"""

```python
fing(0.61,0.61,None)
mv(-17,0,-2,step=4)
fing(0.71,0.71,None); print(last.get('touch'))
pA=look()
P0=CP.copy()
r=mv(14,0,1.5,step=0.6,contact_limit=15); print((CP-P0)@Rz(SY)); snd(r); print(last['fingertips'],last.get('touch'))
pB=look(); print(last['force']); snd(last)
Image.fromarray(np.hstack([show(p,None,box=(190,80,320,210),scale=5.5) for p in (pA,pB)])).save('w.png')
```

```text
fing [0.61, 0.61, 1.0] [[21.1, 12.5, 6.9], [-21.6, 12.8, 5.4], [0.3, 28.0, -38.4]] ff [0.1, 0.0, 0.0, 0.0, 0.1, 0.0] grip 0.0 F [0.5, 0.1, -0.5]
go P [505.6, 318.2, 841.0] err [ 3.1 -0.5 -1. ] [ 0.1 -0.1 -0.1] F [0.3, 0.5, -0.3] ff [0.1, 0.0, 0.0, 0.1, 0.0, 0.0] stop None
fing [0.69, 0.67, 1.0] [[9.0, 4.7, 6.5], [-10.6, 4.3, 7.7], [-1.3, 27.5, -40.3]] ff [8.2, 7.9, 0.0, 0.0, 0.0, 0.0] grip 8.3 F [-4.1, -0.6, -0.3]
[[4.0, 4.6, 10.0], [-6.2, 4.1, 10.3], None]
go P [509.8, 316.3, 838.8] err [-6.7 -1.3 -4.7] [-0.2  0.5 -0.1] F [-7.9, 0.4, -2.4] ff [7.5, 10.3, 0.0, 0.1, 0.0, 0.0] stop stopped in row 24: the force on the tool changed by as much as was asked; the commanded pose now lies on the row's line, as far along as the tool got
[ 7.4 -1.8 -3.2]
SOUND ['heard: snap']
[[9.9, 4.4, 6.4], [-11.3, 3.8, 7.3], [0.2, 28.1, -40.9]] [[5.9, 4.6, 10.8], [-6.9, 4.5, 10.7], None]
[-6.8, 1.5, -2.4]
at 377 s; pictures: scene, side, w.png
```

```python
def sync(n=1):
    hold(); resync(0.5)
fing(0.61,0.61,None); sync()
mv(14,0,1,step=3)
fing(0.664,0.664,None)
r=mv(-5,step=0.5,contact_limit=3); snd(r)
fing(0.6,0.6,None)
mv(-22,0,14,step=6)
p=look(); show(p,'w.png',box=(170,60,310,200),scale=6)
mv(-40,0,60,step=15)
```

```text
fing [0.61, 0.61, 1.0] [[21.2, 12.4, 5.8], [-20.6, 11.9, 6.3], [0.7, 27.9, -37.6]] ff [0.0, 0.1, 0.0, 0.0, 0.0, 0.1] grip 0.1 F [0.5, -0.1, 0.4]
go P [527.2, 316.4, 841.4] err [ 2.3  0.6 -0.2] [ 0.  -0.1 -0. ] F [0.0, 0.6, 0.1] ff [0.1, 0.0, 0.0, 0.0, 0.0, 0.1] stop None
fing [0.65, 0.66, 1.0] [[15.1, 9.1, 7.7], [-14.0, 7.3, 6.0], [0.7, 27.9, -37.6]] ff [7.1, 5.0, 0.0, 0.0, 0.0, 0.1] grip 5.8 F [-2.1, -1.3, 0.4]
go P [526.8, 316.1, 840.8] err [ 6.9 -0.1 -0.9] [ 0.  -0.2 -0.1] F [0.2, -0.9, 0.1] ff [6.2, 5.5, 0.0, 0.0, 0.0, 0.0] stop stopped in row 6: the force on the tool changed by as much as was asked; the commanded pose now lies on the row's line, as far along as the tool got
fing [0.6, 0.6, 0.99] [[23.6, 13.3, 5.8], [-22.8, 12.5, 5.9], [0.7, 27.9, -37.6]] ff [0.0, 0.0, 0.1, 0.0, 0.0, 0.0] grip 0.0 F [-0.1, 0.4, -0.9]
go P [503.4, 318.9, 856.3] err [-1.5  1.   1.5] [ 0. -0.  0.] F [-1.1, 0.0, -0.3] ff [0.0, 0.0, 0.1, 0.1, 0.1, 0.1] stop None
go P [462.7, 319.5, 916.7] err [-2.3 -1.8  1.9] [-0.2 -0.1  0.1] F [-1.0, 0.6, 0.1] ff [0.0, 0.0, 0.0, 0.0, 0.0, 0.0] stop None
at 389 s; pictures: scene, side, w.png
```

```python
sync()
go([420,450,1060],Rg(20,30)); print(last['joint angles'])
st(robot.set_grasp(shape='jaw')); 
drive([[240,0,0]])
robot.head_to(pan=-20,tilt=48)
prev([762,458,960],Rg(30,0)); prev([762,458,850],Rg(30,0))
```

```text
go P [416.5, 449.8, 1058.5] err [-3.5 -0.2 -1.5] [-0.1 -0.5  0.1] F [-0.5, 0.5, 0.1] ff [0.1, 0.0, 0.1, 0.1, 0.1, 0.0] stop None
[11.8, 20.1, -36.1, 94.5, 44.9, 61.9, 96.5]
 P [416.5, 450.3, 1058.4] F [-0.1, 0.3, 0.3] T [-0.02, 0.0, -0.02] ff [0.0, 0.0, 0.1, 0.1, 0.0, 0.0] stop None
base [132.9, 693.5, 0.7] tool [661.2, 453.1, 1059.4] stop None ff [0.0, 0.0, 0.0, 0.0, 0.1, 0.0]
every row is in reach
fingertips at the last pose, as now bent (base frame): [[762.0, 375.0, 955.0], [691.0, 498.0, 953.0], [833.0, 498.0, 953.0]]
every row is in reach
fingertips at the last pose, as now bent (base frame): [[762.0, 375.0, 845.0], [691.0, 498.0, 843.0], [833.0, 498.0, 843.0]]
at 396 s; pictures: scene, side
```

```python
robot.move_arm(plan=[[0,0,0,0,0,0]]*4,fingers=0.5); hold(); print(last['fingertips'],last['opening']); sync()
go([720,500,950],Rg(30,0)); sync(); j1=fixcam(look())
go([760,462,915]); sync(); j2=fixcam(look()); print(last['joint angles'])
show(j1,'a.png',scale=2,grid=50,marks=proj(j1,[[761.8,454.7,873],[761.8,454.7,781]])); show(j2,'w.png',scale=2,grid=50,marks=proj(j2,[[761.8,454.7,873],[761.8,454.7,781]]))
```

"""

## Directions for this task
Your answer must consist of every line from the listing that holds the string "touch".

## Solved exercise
fing(0.71,0.71,None); print(last.get('touch'))
r=mv(14,0,1.5,step=0.6,contact_limit=15); print((CP-P0)@Rz(SY)); snd(r); print(last['fingertips'],last.get('touch'))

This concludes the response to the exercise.